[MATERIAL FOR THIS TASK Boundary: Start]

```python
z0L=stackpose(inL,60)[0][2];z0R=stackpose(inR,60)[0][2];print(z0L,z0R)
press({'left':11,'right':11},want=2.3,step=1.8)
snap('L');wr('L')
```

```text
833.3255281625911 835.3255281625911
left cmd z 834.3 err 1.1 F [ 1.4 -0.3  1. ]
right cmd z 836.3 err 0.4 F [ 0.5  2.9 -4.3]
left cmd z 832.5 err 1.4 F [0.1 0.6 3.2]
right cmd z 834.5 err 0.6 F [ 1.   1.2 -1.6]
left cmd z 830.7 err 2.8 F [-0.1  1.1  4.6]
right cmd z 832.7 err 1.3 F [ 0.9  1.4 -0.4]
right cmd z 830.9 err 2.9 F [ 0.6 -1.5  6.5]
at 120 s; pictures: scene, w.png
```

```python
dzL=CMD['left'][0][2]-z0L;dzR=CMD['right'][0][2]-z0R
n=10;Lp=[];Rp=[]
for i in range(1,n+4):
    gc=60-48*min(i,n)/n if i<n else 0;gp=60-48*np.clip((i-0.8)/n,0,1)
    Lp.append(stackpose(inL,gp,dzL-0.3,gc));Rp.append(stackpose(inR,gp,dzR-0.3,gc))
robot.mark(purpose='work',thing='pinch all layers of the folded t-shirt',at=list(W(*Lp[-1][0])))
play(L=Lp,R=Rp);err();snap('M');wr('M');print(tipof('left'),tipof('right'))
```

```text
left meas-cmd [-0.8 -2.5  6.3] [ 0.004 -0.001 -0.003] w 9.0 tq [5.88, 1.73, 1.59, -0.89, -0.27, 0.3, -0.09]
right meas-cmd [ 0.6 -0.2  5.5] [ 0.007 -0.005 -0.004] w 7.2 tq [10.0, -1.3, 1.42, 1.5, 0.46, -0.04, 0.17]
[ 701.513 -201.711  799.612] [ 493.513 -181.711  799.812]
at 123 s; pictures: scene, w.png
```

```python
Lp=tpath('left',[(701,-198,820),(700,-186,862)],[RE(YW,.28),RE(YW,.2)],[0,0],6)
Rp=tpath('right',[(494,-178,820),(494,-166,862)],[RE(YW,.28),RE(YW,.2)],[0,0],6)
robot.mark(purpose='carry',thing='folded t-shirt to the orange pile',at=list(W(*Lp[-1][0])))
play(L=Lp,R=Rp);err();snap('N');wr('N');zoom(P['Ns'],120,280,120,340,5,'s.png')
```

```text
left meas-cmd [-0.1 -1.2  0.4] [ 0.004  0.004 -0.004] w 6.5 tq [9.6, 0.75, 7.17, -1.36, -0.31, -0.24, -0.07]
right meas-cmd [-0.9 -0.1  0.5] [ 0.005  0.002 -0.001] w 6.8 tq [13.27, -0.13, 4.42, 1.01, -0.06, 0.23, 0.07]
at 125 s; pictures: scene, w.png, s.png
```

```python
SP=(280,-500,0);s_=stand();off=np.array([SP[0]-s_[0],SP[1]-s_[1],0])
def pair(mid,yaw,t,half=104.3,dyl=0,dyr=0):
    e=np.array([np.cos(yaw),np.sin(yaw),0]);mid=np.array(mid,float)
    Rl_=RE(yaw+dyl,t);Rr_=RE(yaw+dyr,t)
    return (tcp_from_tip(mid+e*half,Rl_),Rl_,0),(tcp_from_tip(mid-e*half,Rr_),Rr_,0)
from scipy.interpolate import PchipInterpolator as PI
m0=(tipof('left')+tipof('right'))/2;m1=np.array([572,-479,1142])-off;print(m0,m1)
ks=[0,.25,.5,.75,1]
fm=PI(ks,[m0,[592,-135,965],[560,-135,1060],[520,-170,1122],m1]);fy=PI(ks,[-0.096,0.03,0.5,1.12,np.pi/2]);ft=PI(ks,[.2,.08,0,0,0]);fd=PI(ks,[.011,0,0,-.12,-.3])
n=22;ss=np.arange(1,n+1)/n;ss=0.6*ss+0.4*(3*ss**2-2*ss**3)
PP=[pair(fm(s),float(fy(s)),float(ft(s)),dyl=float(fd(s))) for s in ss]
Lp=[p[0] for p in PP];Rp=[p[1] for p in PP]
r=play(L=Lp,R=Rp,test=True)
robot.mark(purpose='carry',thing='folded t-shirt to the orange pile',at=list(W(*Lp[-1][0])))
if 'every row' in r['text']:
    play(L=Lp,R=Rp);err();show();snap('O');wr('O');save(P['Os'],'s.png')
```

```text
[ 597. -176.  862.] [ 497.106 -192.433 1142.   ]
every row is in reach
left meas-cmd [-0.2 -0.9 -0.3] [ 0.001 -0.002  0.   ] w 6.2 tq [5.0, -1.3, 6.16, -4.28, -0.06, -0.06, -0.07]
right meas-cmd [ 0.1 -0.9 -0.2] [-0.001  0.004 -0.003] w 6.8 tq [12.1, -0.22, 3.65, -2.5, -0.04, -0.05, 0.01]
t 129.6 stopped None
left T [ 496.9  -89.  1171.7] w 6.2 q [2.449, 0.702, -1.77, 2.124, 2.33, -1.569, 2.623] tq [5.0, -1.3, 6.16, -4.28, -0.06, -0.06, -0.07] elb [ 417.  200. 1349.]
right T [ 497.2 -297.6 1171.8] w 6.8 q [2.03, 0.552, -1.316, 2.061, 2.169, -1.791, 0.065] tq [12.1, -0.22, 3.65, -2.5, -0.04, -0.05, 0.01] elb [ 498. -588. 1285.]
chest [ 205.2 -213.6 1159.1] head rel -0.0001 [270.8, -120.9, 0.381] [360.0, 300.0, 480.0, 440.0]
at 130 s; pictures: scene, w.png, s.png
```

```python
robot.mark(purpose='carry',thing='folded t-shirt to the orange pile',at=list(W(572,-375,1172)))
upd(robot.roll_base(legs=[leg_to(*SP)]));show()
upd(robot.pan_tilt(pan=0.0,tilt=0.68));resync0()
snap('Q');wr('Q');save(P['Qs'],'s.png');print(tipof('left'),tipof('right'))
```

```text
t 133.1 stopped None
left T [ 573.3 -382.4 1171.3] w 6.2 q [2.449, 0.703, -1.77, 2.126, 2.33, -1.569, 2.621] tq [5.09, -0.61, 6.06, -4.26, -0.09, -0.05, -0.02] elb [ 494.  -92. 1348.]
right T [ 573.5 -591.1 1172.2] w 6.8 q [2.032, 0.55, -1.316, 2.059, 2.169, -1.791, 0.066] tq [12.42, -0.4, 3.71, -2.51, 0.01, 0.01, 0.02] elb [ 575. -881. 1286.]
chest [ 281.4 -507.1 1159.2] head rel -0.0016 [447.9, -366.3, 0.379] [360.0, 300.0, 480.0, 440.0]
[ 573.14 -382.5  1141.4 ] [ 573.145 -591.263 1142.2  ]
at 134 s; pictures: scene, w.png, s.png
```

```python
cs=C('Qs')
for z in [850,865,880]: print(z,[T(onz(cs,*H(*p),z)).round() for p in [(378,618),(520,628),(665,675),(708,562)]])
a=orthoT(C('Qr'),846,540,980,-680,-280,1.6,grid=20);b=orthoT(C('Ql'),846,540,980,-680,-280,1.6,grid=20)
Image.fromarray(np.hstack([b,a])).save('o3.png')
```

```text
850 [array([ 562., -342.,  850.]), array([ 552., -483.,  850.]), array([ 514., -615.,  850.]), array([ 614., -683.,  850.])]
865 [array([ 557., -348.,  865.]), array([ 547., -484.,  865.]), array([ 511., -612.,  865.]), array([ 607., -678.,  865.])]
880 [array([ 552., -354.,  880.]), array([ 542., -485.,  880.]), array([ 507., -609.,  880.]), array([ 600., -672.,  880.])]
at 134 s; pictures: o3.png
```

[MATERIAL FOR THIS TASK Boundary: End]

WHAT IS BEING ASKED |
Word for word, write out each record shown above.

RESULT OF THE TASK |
```python
z0L=stackpose(inL,60)[0][2];z0R=stackpose(inR,60)[0][2];print(z0L,z0R)
press({'left':11,'right':11},want=2.3,step=1.8)
snap('L');wr('L')
```

```text
833.3255281625911 835.3255281625911
left cmd z 834.3 err 1.1 F [ 1.4 -0.3  1. ]
right cmd z 836.3 err 0.4 F [ 0.5  2.9 -4.3]
left cmd z 832.5 err 1.4 F [0.1 0.6 3.2]
right cmd z 834.5 err 0.6 F [ 1.   1.2 -1.6]
left cmd z 830.7 err 2.8 F [-0.1  1.1  4.6]
right cmd z 832.7 err 1.3 F [ 0.9  1.4 -0.4]
right cmd z 830.9 err 2.9 F [ 0.6 -1.5  6.5]
at 120 s; pictures: scene, w.png
```

```python
dzL=CMD['left'][0][2]-z0L;dzR=CMD['right'][0][2]-z0R
n=10;Lp=[];Rp=[]
for i in range(1,n+4):
    gc=60-48*min(i,n)/n if i<n else 0;gp=60-48*np.clip((i-0.8)/n,0,1)
    Lp.append(stackpose(inL,gp,dzL-0.3,gc));Rp.append(stackpose(inR,gp,dzR-0.3,gc))
robot.mark(purpose='work',thing='pinch all layers of the folded t-shirt',at=list(W(*Lp[-1][0])))
play(L=Lp,R=Rp);err();snap('M');wr('M');print(tipof('left'),tipof('right'))
```

```text
left meas-cmd [-0.8 -2.5  6.3] [ 0.004 -0.001 -0.003] w 9.0 tq [5.88, 1.73, 1.59, -0.89, -0.27, 0.3, -0.09]
right meas-cmd [ 0.6 -0.2  5.5] [ 0.007 -0.005 -0.004] w 7.2 tq [10.0, -1.3, 1.42, 1.5, 0.46, -0.04, 0.17]
[ 701.513 -201.711  799.612] [ 493.513 -181.711  799.812]
at 123 s; pictures: scene, w.png
```

```python
Lp=tpath('left',[(701,-198,820),(700,-186,862)],[RE(YW,.28),RE(YW,.2)],[0,0],6)
Rp=tpath('right',[(494,-178,820),(494,-166,862)],[RE(YW,.28),RE(YW,.2)],[0,0],6)
robot.mark(purpose='carry',thing='folded t-shirt to the orange pile',at=list(W(*Lp[-1][0])))
play(L=Lp,R=Rp);err();snap('N');wr('N');zoom(P['Ns'],120,280,120,340,5,'s.png')
```

```text
left meas-cmd [-0.1 -1.2  0.4] [ 0.004  0.004 -0.004] w 6.5 tq [9.6, 0.75, 7.17, -1.36, -0.31, -0.24, -0.07]
right meas-cmd [-0.9 -0.1  0.5] [ 0.005  0.002 -0.001] w 6.8 tq [13.27, -0.13, 4.42, 1.01, -0.06, 0.23, 0.07]
at 125 s; pictures: scene, w.png, s.png
```

```python
SP=(280,-500,0);s_=stand();off=np.array([SP[0]-s_[0],SP[1]-s_[1],0])
def pair(mid,yaw,t,half=104.3,dyl=0,dyr=0):
    e=np.array([np.cos(yaw),np.sin(yaw),0]);mid=np.array(mid,float)
    Rl_=RE(yaw+dyl,t);Rr_=RE(yaw+dyr,t)
    return (tcp_from_tip(mid+e*half,Rl_),Rl_,0),(tcp_from_tip(mid-e*half,Rr_),Rr_,0)
from scipy.interpolate import PchipInterpolator as PI
m0=(tipof('left')+tipof('right'))/2;m1=np.array([572,-479,1142])-off;print(m0,m1)
ks=[0,.25,.5,.75,1]
fm=PI(ks,[m0,[592,-135,965],[560,-135,1060],[520,-170,1122],m1]);fy=PI(ks,[-0.096,0.03,0.5,1.12,np.pi/2]);ft=PI(ks,[.2,.08,0,0,0]);fd=PI(ks,[.011,0,0,-.12,-.3])
n=22;ss=np.arange(1,n+1)/n;ss=0.6*ss+0.4*(3*ss**2-2*ss**3)
PP=[pair(fm(s),float(fy(s)),float(ft(s)),dyl=float(fd(s))) for s in ss]
Lp=[p[0] for p in PP];Rp=[p[1] for p in PP]
r=play(L=Lp,R=Rp,test=True)
robot.mark(purpose='carry',thing='folded t-shirt to the orange pile',at=list(W(*Lp[-1][0])))
if 'every row' in r['text']:
    play(L=Lp,R=Rp);err();show();snap('O');wr('O');save(P['Os'],'s.png')
```

```text
[ 597. -176.  862.] [ 497.106 -192.433 1142.   ]
every row is in reach
left meas-cmd [-0.2 -0.9 -0.3] [ 0.001 -0.002  0.   ] w 6.2 tq [5.0, -1.3, 6.16, -4.28, -0.06, -0.06, -0.07]
right meas-cmd [ 0.1 -0.9 -0.2] [-0.001  0.004 -0.003] w 6.8 tq [12.1, -0.22, 3.65, -2.5, -0.04, -0.05, 0.01]
t 129.6 stopped None
left T [ 496.9  -89.  1171.7] w 6.2 q [2.449, 0.702, -1.77, 2.124, 2.33, -1.569, 2.623] tq [5.0, -1.3, 6.16, -4.28, -0.06, -0.06, -0.07] elb [ 417.  200. 1349.]
right T [ 497.2 -297.6 1171.8] w 6.8 q [2.03, 0.552, -1.316, 2.061, 2.169, -1.791, 0.065] tq [12.1, -0.22, 3.65, -2.5, -0.04, -0.05, 0.01] elb [ 498. -588. 1285.]
chest [ 205.2 -213.6 1159.1] head rel -0.0001 [270.8, -120.9, 0.381] [360.0, 300.0, 480.0, 440.0]
at 130 s; pictures: scene, w.png, s.png
```

```python
robot.mark(purpose='carry',thing='folded t-shirt to the orange pile',at=list(W(572,-375,1172)))
upd(robot.roll_base(legs=[leg_to(*SP)]));show()
upd(robot.pan_tilt(pan=0.0,tilt=0.68));resync0()
snap('Q');wr('Q');save(P['Qs'],'s.png');print(tipof('left'),tipof('right'))
```

```text
t 133.1 stopped None
left T [ 573.3 -382.4 1171.3] w 6.2 q [2.449, 0.703, -1.77, 2.126, 2.33, -1.569, 2.621] tq [5.09, -0.61, 6.06, -4.26, -0.09, -0.05, -0.02] elb [ 494.  -92. 1348.]
right T [ 573.5 -591.1 1172.2] w 6.8 q [2.032, 0.55, -1.316, 2.059, 2.169, -1.791, 0.066] tq [12.42, -0.4, 3.71, -2.51, 0.01, 0.01, 0.02] elb [ 575. -881. 1286.]
chest [ 281.4 -507.1 1159.2] head rel -0.0016 [447.9, -366.3, 0.379] [360.0, 300.0, 480.0, 440.0]
[ 573.14 -382.5  1141.4 ] [ 573.145 -591.263 1142.2  ]
at 134 s; pictures: scene, w.png, s.png
```

```python
cs=C('Qs')
for z in [850,865,880]: print(z,[T(onz(cs,*H(*p),z)).round() for p in [(378,618),(520,628),(665,675),(708,562)]])
a=orthoT(C('Qr'),846,540,980,-680,-280,1.6,grid=20);b=orthoT(C('Ql'),846,540,980,-680,-280,1.6,grid=20)
Image.fromarray(np.hstack([b,a])).save('o3.png')
```

```text
850 [array([ 562., -342.,  850.]), array([ 552., -483.,  850.]), array([ 514., -615.,  850.]), array([ 614., -683.,  850.])]
865 [array([ 557., -348.,  865.]), array([ 547., -484.,  865.]), array([ 511., -612.,  865.]), array([ 607., -678.,  865.])]
880 [array([ 552., -354.,  880.]), array([ 542., -485.,  880.]), array([ 507., -609.,  880.]), array([ 600., -672.,  880.])]
at 134 s; pictures: o3.png
```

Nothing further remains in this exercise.